I was walking along a lake, part of the Okhla Bird Sanctuary in New Delhi, India, when I spied a familiar duck. Could that be a Green-winged Teal? But after looking through my field guide, I discovered that Green-winged Teal wasn’t one of the options. There was, however, an illustration of a Common Teal that looked similar, so I jotted down the name and, for insurance, snapped a photo of the bird:
When I got home, I set about entering all the birds I had seen into my life list. (I’m enough of a nerd to keep my own Excel list, along with my eBird account.) I typed “Common Teal” into my search box, but came up empty. What? No Common Teal? That’s when I turned to Google and learned that some ornithologists call Anas crecca a Eurasian Teal, which was on my master list, and still others name it a Eurasian Green-winged Teal.
To further complicate things, the master list I am using (Clements) called our American Green-winged Teal a subspecies of the Eurasian Teal, Anas crecca carolinensis. However, as Wikipedia points out,
The green-winged teal (Anas carolinensis or Anas crecca carolinensis) … was considered conspecific with the Eurasian teal (A. crecca) for some time but the issue is still being reviewed by the American Ornithological Society [AOS]; based on this the IUCN and BirdLife International do not accept it as a separate species at present. However, nearly all other authorities consider it distinct based on behavioral, morphological, and molecular evidence.
(When I looked up the duck in the AOS list, it referred me to the Cornell Lab of Ornithology website. Does this mean that the lists match?)
Talk about confusing!
When I started birding, I was told that there are approximately 10,000 bird species in the world. I assumed that most people were in agreement just what those 10,000 species were. I was further impressed by the seeming consensus on common names (quite different from the world of botany, which has myriad replications and is currently in turmoil). Well, now I know better. There are several world lists of bird species, and they’re not at all the same.
It wasn’t just the duck. Since I started birding in 2004, I’ve had the opportunity to travel to a variety of places overseas—Swaziland (now called Eswatini), South Africa, Australia, Singapore, India—and I’ve picked up the “best” field guide each time. I dutifully wrote down the name given for each bird I saw. But when I returned home, I realized that the local common name doesn’t always match the various “official” common names.
Sometimes, it’s as simple as spelling. Is this a Grey Fantail or a Gray Fantail? The Australians (and other British-influenced places) spell it the first way, while lists influenced by us Americans spell it the second way.
Hyphens and capital letters cause a lot of grief. Is it a Cuckoo Shrike, a Cuckoo-shrike, a Cuckoo-Shrike, or a Cuckooshrike? The lists (and field guides) disagree.
And then, is that particular Cuckooshrike a Yellow-eyed Cuckoo-shrike or a Barred Cuckooshrike? (It’s the same bird, Coracina lineata.)

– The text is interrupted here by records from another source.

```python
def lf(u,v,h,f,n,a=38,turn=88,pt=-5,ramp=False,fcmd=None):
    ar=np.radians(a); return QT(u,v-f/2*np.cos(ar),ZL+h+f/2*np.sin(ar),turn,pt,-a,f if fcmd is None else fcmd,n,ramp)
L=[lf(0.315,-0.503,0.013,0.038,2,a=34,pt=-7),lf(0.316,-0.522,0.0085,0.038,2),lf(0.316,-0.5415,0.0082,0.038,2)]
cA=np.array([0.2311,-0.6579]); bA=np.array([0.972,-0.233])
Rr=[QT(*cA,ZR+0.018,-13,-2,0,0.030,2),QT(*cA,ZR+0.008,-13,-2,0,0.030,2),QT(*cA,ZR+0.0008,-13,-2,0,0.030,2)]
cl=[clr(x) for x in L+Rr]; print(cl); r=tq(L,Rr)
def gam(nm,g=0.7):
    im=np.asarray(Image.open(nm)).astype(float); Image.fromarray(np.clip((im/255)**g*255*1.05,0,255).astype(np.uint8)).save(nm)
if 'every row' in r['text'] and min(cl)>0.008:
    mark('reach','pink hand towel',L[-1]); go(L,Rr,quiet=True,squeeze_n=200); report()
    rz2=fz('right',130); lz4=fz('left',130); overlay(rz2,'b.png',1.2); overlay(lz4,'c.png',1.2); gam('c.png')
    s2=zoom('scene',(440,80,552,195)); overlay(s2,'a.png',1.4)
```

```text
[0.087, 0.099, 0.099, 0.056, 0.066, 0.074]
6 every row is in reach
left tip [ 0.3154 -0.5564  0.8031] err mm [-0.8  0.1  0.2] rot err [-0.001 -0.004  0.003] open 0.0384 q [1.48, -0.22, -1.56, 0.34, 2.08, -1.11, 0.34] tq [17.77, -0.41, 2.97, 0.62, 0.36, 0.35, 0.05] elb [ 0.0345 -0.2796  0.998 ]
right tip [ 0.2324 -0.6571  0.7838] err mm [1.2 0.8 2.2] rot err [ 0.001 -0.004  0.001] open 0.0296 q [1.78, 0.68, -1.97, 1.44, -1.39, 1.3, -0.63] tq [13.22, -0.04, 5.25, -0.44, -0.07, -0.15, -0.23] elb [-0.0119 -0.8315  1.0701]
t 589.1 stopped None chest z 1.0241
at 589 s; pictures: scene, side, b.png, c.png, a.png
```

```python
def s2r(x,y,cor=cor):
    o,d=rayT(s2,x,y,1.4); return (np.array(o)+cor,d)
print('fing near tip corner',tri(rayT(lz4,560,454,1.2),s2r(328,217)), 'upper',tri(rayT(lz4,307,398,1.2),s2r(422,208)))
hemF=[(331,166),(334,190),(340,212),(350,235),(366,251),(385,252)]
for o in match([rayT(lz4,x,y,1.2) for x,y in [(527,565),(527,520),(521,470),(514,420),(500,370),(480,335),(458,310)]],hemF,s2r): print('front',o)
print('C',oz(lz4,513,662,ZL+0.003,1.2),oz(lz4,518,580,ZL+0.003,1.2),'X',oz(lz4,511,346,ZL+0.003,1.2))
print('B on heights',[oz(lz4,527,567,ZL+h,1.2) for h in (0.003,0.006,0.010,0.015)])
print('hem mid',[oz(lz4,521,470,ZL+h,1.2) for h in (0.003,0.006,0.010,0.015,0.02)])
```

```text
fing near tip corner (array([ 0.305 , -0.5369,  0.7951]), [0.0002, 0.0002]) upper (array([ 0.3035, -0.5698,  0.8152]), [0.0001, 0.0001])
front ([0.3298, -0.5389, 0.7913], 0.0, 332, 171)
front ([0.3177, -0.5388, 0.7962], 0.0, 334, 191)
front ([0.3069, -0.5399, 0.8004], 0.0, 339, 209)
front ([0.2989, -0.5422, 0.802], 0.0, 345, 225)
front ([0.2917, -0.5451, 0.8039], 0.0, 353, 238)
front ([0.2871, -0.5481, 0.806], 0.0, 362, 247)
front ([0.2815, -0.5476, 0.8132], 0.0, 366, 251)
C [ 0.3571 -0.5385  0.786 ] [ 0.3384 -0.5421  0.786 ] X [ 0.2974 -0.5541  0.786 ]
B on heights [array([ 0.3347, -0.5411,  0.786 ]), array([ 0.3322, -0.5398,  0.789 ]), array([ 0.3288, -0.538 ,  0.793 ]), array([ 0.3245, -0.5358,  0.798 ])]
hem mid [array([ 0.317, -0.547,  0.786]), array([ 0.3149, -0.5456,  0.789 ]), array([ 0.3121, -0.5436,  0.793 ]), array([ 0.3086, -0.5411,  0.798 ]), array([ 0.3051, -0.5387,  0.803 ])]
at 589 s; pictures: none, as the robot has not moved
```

Sometimes, it’s the second names that are very different—when I went to look up my Red-browed Finch sighting, I discovered that my list called it a Red-browed Firetail. My Blacksmith Lapwing was listed as a Blacksmith Plover.
As long as I stick to the ABA bird list, there’s no confusion. But as I venture farther afield, I have to make a decision. Do I continue to use The Clements Checklist of the Birds of the World? After all, Cornell’s involvement is a good endorsement.
But what about The Howard & Moore Complete Checklist of the Birds of the World, 4th Edition, or the Handbook of the Birds of the World, “an online comprehensive resource for all the birds of the world” that “contains the contents of the acclaimed 17-volume Handbook of the Birds of the World (HBW) series” and is available by subscription. Or I could use the IOC list, which “complements three other primary world bird lists [those just mentioned] that differ slightly in their primary goals and taxonomic philosophy.” (It would be helpful to know what those primary goals are.)
There’s more. Avibase is a list maintained by Denis Lepage and hosted by Bird Studies Canada, which is a co-partner of Birdlife International. I searched but couldn’t figure out what Wikipedia bases its list on. Finally, there’s the Sibley-Monroe checklist and the Sibley–Ahlquist taxonomy. Their work, based entirely on DNA studies conducted in the 1970s and 1980s, yielded a list that is quite different from everyone else’s.
Of course, no matter which list you choose to use, it will be constantly updated as new birds are discovered and current species are lumped and split. There’s also the issue of regional common names—are the local names more or less “valid” than a name bestowed by scientists from another place? And now we’re getting into political correctness. I never realized that birding could be so controversial!